Although Janet's apartment had already been searched by police and parents, I decided, despite the inquisitive force, no doubt, displayed by this alliterative pair, to start my investigations there. It is a curious psychological fact that in times of stress the official will follow "procedure" so dogmatically as to often overlook the obvious, while those intimately involved in the event will very likely lose even the semblance of order they display in their everyday lives. Via steering the middle course I hoped to see where others had merely looked.

The two large rooms were on the first floor, rear-side, of an old New England style house; the backyard which the apartment let onto consisted of a small snow-encrusted garden which gradually melded into the blackness of an expansive woods.

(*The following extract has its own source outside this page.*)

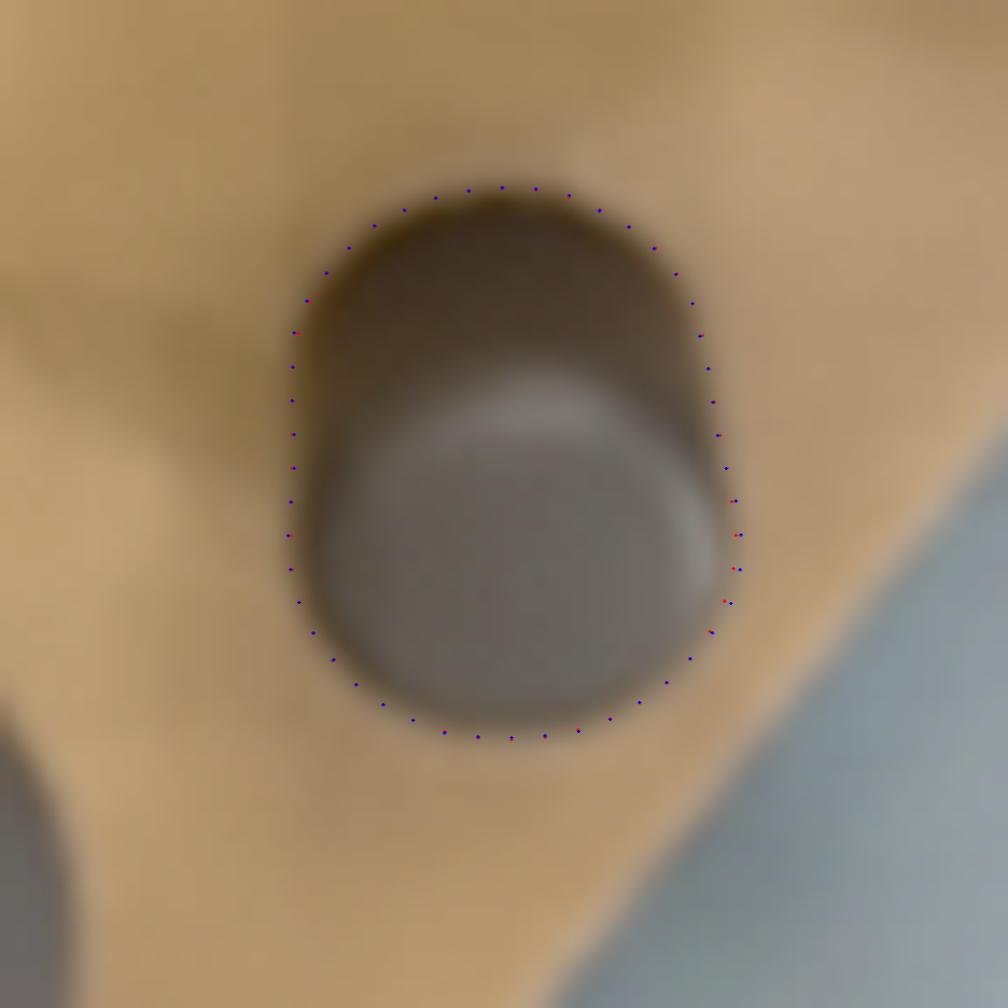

I briefly spoke with the landlady, an elderly widow of that particular New England breed that gives the initial impression of but two steps from non compo mentis; a light tapping of the beams, however, proves her as sound as the house she dwells in. Unfortunately, Janet had not seen fit to confide in this wise old soul.

I sat down at the small writing desk which faced the two large windows looking out on the straggling, frosty garden; it was a dark, cloudy day, and iron cold. Although the heater quietly hissed at my feet, I felt a chill run through my frame. Up to this point, although I had felt a distinct uneasiness regarding the entire affair, I believe my conduct can in no way be termed irrational; from the moment I sat at that desk, however, I felt the urgings of an impulse I can only describe as inexplicable.

For several moments I had the weird, vertigo-like sensation that the apartment around me had suddenly dropped its fa?ade of commonality and presented itself to me for what it was: naught but a nasty little puzzle, the surface of which was but a mocking patina, covering only Janet knew what.

As with all the truly important things in life, this revelation had not been left to the impish whim of my own abilities - it was rather more like I had suddenly found a telegram in my hand: undated, unstamped, unsigned. The message, however, was in deadly clear black and white. And then, in a little twist of wind, the paper vanished?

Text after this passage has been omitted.